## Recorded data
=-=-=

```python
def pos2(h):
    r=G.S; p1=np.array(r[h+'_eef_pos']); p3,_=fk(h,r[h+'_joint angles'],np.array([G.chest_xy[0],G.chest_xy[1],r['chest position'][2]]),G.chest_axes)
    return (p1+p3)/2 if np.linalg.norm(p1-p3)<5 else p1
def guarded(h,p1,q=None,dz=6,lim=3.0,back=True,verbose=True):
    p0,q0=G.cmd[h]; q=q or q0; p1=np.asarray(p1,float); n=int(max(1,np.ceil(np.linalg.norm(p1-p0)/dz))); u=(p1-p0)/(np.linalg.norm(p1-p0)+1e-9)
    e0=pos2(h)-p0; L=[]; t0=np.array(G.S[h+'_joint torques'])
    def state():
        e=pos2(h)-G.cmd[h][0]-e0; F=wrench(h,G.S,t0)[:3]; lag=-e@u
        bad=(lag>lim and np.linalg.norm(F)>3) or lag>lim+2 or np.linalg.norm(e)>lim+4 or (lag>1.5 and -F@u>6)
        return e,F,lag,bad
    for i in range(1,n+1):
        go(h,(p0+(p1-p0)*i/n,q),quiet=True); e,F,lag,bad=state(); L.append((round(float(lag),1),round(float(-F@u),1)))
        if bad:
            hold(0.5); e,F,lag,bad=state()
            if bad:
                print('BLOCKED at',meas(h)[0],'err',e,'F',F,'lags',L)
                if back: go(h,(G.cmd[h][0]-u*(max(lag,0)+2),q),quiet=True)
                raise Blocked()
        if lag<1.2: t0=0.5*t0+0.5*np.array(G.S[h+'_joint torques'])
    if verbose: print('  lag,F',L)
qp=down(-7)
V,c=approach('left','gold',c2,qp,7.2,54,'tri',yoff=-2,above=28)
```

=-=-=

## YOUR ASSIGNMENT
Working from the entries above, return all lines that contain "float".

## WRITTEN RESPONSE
    p0,q0=G.cmd[h]; q=q or q0; p1=np.asarray(p1,float); n=int(max(1,np.ceil(np.linalg.norm(p1-p0)/dz))); u=(p1-p0)/(np.linalg.norm(p1-p0)+1e-9)
        go(h,(p0+(p1-p0)*i/n,q),quiet=True); e,F,lag,bad=state(); L.append((round(float(lag),1),round(float(-F@u),1)))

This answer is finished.